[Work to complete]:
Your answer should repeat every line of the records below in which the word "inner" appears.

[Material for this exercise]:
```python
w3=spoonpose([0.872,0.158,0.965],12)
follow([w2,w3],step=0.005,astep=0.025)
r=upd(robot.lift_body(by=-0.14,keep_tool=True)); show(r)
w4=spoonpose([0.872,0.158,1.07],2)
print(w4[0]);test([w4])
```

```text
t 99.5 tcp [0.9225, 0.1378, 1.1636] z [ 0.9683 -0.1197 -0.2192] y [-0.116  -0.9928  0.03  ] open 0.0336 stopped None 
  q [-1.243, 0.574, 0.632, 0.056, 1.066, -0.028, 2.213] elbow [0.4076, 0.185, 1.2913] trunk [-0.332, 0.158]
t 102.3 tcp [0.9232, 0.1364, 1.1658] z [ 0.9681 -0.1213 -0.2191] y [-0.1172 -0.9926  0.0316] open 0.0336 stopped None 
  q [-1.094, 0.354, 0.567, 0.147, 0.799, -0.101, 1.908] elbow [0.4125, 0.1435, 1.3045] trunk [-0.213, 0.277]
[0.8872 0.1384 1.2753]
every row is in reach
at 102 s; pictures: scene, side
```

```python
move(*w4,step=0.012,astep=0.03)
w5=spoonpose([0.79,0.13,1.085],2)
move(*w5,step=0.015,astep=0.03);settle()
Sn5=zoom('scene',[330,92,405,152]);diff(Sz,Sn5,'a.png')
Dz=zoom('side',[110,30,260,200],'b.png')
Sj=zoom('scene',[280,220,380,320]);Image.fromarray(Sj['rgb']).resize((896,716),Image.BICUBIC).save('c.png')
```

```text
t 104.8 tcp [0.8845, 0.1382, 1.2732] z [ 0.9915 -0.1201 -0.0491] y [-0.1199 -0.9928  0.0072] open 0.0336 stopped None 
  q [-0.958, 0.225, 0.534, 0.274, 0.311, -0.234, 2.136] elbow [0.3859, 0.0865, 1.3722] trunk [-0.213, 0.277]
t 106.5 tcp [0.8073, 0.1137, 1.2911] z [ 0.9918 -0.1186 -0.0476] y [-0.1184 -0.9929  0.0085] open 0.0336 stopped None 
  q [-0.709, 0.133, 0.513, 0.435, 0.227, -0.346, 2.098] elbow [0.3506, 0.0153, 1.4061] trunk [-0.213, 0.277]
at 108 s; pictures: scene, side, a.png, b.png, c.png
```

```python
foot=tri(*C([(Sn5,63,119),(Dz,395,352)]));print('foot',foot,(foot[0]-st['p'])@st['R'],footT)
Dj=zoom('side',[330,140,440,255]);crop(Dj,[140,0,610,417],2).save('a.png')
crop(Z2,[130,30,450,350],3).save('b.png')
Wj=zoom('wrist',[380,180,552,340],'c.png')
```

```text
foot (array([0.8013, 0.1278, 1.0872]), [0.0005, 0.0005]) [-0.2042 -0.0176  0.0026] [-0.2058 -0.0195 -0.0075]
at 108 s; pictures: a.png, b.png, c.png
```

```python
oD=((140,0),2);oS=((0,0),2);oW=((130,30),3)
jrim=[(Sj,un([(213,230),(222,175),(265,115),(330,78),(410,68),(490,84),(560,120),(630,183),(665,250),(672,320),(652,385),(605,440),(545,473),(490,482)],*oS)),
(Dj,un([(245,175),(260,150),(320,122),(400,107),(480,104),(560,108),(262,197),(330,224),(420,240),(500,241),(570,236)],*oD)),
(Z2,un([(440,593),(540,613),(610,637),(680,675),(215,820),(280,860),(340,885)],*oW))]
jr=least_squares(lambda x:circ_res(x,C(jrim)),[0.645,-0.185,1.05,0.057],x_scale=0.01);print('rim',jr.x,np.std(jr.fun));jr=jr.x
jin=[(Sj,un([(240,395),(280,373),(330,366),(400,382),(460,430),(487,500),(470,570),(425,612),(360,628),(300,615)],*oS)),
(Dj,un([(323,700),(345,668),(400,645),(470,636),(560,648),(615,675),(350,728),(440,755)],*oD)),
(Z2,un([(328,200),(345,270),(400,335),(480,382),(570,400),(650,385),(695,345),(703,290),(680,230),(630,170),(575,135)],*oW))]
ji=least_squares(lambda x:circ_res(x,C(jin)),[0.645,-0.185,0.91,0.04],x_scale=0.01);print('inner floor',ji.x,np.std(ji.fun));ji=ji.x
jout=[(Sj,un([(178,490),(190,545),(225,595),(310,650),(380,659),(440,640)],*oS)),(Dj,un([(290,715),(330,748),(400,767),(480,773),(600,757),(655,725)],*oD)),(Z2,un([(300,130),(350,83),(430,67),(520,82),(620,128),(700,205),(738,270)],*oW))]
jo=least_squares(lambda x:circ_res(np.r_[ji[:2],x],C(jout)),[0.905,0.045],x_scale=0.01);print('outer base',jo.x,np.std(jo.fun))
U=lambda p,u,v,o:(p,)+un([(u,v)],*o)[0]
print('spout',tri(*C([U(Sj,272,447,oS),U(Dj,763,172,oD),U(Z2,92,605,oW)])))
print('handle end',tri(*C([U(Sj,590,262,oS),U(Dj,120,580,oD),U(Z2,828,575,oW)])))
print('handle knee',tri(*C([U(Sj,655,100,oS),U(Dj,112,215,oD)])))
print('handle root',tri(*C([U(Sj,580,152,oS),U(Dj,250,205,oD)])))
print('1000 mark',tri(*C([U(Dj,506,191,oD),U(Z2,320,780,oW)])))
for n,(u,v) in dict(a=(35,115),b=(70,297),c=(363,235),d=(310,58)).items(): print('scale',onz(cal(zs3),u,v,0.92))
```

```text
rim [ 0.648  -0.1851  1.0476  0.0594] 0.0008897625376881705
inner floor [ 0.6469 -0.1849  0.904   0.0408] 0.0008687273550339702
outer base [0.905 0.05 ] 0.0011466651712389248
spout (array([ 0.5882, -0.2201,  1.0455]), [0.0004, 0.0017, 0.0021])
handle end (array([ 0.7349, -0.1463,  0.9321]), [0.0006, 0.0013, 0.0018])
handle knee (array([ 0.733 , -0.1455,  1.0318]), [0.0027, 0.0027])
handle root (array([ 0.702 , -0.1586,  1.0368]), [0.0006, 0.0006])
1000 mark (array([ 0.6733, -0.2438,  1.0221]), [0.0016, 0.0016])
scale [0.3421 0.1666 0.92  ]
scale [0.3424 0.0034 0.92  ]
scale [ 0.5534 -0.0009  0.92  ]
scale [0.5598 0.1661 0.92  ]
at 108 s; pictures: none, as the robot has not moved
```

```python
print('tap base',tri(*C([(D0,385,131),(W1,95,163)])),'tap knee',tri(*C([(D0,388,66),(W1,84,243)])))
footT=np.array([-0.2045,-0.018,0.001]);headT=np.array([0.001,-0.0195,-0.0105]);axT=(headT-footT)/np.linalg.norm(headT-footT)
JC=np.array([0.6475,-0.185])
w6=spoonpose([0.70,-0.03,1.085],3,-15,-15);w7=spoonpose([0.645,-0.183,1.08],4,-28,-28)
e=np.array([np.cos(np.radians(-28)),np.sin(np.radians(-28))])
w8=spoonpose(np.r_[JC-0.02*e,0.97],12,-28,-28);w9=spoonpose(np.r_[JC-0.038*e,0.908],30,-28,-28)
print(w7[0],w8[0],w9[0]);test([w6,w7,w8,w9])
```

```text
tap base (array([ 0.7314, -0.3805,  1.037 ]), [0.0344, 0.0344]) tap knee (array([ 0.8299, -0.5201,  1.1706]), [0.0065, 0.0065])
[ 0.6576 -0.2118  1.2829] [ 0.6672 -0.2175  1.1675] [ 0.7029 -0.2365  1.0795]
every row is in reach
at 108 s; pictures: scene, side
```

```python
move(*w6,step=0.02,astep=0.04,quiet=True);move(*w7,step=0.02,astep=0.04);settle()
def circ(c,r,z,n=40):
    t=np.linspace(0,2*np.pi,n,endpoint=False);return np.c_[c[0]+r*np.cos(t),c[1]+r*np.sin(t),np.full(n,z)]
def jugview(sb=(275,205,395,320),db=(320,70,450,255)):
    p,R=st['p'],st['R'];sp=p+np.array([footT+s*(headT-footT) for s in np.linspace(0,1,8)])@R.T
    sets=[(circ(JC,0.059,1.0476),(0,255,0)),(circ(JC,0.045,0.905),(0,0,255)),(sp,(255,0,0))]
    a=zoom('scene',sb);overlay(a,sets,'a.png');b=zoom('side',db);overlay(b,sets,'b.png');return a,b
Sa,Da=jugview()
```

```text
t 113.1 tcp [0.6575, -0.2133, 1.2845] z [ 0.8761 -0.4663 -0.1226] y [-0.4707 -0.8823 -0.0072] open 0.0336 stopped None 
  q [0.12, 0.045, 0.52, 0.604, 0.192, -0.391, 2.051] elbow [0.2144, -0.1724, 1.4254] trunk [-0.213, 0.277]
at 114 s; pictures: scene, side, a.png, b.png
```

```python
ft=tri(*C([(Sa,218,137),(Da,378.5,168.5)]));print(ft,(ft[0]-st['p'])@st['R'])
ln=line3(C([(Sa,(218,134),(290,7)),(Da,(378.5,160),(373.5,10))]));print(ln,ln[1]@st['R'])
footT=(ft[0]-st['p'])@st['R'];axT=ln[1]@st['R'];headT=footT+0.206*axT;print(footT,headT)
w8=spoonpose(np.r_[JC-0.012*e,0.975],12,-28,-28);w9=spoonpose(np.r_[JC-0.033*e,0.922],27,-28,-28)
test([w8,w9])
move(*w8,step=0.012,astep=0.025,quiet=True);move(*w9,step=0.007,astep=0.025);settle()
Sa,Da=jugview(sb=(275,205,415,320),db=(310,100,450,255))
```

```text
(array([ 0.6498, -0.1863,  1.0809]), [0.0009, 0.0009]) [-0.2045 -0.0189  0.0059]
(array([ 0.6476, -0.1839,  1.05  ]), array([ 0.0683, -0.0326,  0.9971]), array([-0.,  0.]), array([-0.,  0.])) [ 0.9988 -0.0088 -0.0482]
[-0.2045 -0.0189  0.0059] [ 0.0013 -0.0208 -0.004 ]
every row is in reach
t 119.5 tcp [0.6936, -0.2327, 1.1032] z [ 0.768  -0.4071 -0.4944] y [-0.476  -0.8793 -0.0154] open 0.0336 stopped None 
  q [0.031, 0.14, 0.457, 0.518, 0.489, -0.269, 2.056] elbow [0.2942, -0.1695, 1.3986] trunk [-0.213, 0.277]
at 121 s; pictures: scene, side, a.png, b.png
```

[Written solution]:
ji=least_squares(lambda x:circ_res(x,C(jin)),[0.645,-0.185,0.91,0.04],x_scale=0.01);print('inner floor',ji.x,np.std(ji.fun));ji=ji.x
inner floor [ 0.6469 -0.1849  0.904   0.0408] 0.0008687273550339702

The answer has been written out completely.